Contrary to our expectation, older family caregivers used comparable amount of professional home care as the younger caregivers and those with a migratory background hired more professional home care than Swiss-born caregivers; yet, in both cases the proportion of professional home care decreased. This finding suggests that these groups provided more caregiving, while also obtaining high levels of professional support. There are two potential reasons for this. First, the amount of professional home care does not sufficiently cover the actual need for care, requiring family caregivers to invest more time. Second, a majority of the caregiver’s assistance may not be related to care and may not be covered by insurance. For example, older caregivers may need more support for housekeeping tasks [10] and the self-payment becomes a barrier. As age has an adverse relation with the family caregiver’s quality of life [21], the older caregivers are more affected by the caregiving. In families with a migratory background, family members play an even more substantial role in caregiving [22]. These caregivers may take over more responsibilities than their Swiss-born peers, thereby decreasing the proportion of professional support in the total provision of care. As found in the United States, Latino caregivers reported smaller social support networks and less help-seeking coping behavior than their European American peers [23]. The current needs assessment tool only entails simple information about the caregivers: the possibility of discontinuing due to burden and estimated time investment in the activities that they assisted (ADL/medication management/nursing) [24]. It will be too late to provide support or to adjust the care provision by the time when a family caregiver reports the burden and discontinues the caregiving.

Limitations

This study was conducted with three limitations in mind. First, the questionnaires were forwarded to the primary family caregivers by the persons with SCI. This may partly explain the low response rate. Family members might not be considered as caregivers if they are responsible for usual household tasks. Therefore, the study may have presented family members who were more involved in assistance of ADL. Furthermore, time investment by other informal caregivers was not captured. Data analysis was based only on the time investment reported by the primary caregiver. This limits the accuracy of the calculation for the proportion of professional home care. The proportion of professional home care might have been smaller in cases with other informal caregivers.
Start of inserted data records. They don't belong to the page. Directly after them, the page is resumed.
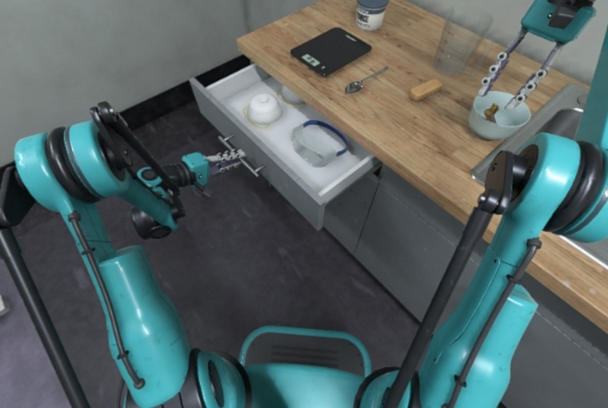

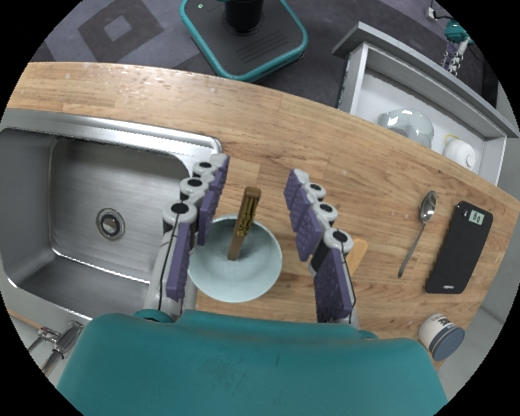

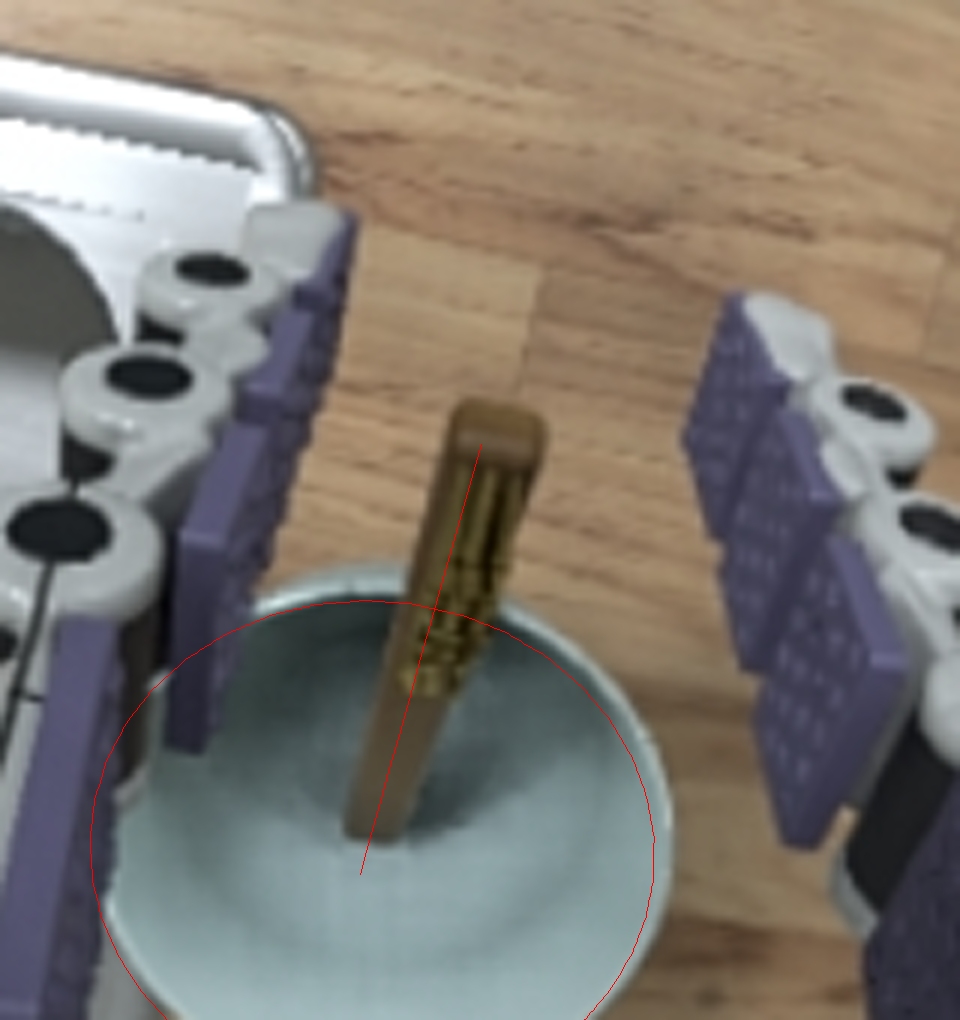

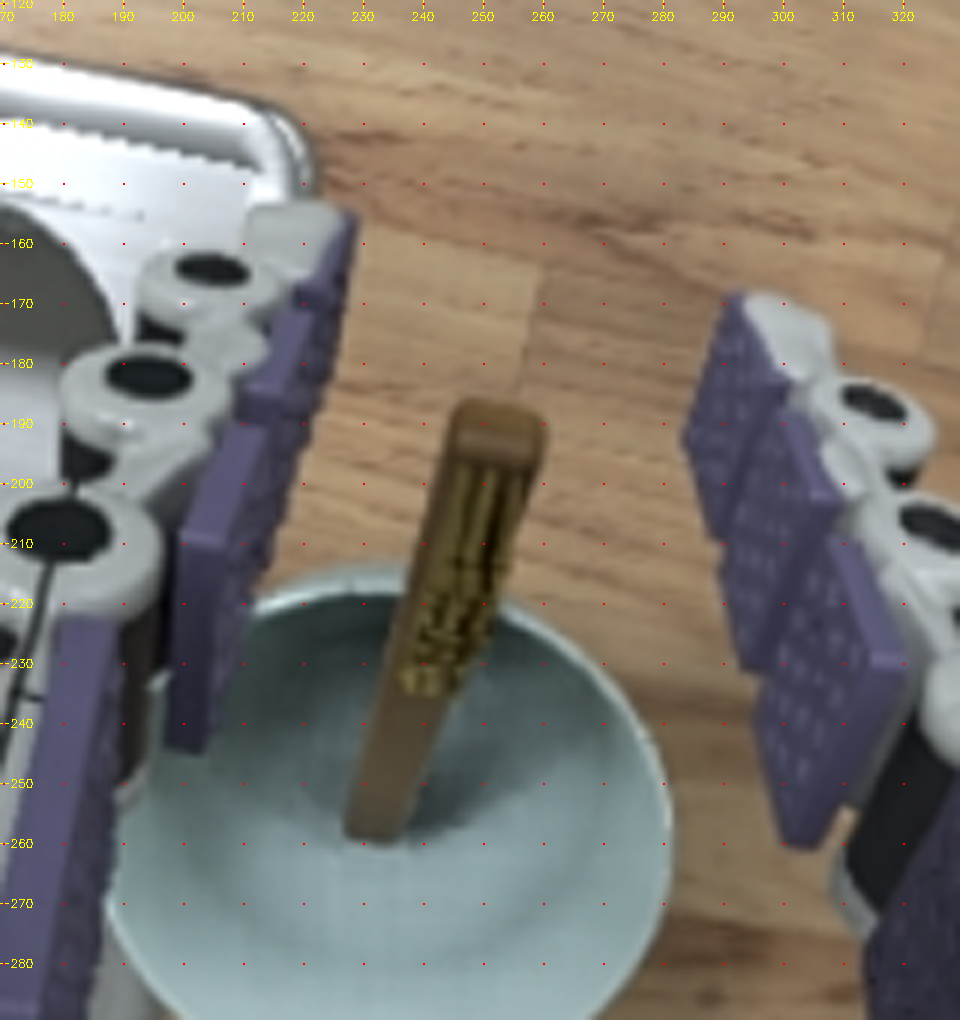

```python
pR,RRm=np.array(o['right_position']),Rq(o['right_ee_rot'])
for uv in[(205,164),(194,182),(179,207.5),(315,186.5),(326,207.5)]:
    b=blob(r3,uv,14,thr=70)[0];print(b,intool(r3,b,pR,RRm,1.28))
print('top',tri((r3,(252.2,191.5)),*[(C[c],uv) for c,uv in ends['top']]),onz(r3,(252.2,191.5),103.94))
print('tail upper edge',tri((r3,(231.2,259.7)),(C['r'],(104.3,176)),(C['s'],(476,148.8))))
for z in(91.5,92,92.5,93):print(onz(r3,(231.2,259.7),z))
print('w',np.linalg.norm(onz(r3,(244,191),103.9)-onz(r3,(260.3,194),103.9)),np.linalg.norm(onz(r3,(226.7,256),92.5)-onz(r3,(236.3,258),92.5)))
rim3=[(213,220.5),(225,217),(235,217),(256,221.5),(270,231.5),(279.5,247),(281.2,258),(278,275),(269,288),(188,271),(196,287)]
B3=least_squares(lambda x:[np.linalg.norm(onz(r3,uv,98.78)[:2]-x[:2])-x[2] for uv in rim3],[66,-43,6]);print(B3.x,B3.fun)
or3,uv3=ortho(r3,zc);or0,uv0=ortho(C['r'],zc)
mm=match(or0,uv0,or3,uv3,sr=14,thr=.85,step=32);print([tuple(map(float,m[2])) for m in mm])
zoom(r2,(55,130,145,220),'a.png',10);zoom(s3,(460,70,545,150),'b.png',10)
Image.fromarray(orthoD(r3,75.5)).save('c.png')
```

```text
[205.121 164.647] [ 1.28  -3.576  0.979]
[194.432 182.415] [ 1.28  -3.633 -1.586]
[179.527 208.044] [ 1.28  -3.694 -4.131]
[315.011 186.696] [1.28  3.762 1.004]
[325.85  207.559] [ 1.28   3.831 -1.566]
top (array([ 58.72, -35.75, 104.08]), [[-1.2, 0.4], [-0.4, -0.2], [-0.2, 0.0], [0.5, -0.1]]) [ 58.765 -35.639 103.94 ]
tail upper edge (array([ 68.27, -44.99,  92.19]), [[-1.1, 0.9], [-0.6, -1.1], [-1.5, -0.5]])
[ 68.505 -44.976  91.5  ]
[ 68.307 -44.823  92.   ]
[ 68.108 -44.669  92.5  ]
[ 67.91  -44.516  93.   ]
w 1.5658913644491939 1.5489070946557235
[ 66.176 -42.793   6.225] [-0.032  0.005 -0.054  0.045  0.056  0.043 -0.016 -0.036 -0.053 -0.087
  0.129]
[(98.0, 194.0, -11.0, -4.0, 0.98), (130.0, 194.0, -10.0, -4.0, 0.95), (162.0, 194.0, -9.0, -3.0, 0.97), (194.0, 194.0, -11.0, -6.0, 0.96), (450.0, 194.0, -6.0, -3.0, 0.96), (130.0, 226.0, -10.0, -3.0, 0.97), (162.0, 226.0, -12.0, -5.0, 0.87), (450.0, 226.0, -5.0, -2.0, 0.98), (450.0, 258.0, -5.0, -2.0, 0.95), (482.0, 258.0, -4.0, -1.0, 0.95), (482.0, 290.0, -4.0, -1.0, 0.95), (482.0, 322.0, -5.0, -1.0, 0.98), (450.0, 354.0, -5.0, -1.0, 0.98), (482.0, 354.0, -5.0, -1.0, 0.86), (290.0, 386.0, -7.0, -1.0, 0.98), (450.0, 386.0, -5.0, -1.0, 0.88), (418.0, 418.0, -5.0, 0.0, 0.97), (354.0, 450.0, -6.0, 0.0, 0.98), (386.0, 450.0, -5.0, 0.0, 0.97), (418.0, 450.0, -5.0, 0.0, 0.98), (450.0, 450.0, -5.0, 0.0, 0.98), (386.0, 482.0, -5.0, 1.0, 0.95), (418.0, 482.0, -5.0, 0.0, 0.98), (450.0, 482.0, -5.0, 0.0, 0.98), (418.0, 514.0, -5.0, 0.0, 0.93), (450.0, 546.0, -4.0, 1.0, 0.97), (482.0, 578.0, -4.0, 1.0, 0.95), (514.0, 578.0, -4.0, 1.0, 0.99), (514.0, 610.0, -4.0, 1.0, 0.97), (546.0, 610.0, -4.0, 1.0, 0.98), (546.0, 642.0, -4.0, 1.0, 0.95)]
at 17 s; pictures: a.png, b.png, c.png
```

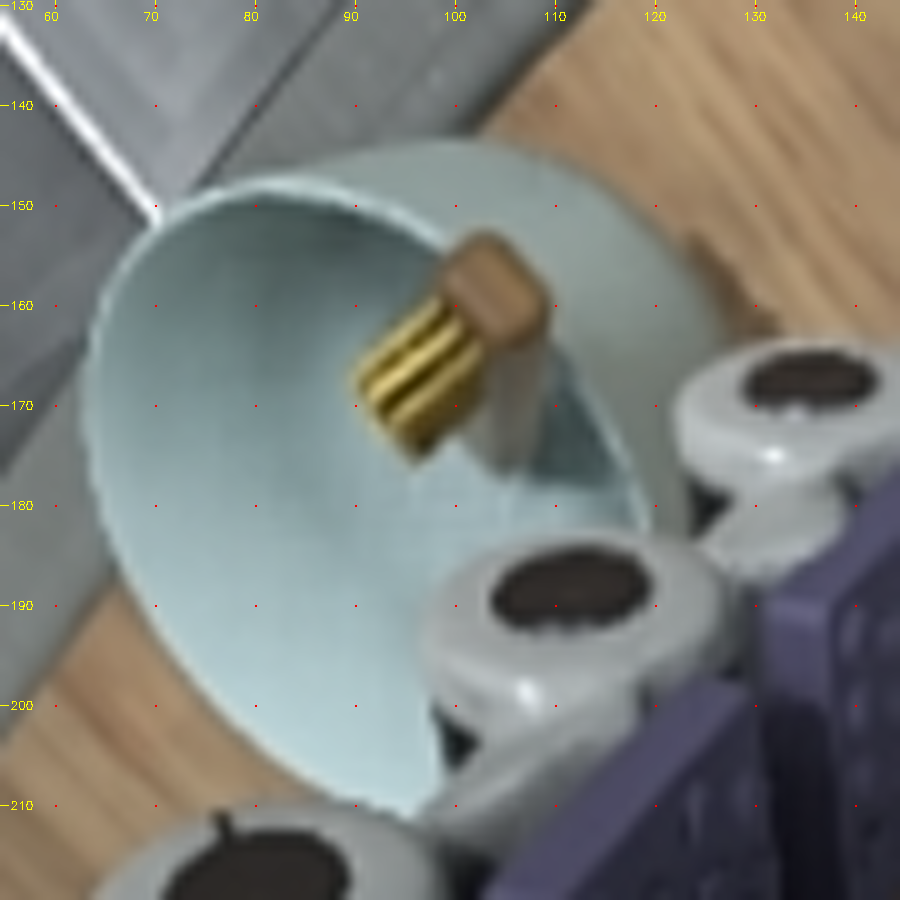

Second, the questionnaire was provided in the three official languages in Switzerland. Caregivers who did not understand any of these languages were excluded from participating. Almost 10% of the first-generation immigrants in Switzerland were estimated to lack proficiency of any of these three official languages [25]. Given the findings of this study, further research is needed for caregivers with migratory backgrounds.

Third, the study lacks the consideration of sociocultural factors on community level. The increased use of service in French-speaking region can be traced back to either the cultural diversity or organizational difference, which can influence utilization of health care [8, 26]. Research is thus needed to explore the influence of culture, attitude toward professional home care, and service delivery.

Conclusion

Utilization of professional home care differed across characteristics of the family caregivers. Planning of adequate support requires consideration of the characteristics of both the caregiver and the individual with SCI, reflecting on how the care provision can account for them, such as the age and migratory background of the family caregiver. Otherwise, a dropout may occur due to escalating needs, which leads to unexpected deficits in caregiving. The needs of family caregivers should hence be assessed systematically in the regular needs assessment.

Data archiving

The datasets generated and analyzed in the current study are available from the corresponding author on request.